'No. I couldn't be so cruel.'

'And she never mentioned that her husband knew?'

'No, but do you think it's possible to keep something like that secret?'

'I don't know,' I replied, untruthfully. I'd discovered the answer the hard way, a long time ago. I didn't have a highlighter pen, so I underlined Mrs. Josephine Farrier's name on my printout. She had some questions to answer.

I interviewed the ward sister, two enrolled nurses and the finance manager without coming to any conclusions, other than agreeing with Nigel's statement about them all being good-looking. I couldn't help contrasting the accommodation every bed in a private room, wallpaper on the walls, no hospital smell with Heckley General where my father spent his final days. As a visitor, I'd definitely prefer to come here. As a patient, I wasn't so sure.
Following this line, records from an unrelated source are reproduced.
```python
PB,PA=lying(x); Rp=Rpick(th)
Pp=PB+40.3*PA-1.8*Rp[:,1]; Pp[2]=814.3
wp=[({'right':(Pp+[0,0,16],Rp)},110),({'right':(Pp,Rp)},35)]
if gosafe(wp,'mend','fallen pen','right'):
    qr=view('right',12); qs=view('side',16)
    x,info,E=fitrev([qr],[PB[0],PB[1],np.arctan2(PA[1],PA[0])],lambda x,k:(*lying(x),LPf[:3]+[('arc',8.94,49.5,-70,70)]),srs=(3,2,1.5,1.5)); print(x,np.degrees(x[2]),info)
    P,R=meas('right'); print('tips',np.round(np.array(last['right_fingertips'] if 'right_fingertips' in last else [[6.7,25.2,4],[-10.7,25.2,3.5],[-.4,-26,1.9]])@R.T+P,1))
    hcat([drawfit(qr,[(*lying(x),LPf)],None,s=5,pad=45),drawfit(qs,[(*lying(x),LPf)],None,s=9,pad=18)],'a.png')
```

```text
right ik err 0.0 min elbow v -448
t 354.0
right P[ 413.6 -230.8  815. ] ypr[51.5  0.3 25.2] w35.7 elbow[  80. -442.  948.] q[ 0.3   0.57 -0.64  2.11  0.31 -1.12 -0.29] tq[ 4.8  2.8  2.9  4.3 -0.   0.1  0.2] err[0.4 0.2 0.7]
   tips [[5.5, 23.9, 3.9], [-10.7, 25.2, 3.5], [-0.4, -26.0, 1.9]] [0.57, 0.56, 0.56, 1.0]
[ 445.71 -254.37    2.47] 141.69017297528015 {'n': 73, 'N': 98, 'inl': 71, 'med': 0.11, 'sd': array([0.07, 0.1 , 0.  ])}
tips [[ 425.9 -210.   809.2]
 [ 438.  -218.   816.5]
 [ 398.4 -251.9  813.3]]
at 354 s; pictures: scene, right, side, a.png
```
Hunger's clammy tentacles, clutching at my innards, drove me away. I had hoped to last out until Mrs. Farrier came to work, at three o'clock, but I'd hardly eaten for twenty-four hours. As I strolled into the foyer for the last time, after seeing one of the nurses, Mrs.

Henderson looked up from a keyboard and smiled expectantly, awaiting the next name on my list.

'I think that's it for today,' I said. 'I need to be in the station, shortly.'

'Will you be coming back, Mr. Priest?' she asked.

'Yes, I think I'll have to, but thanks for your help today.'

'You're welcome.'

I turned to leave, then stopped, hand to head as if deep in thought.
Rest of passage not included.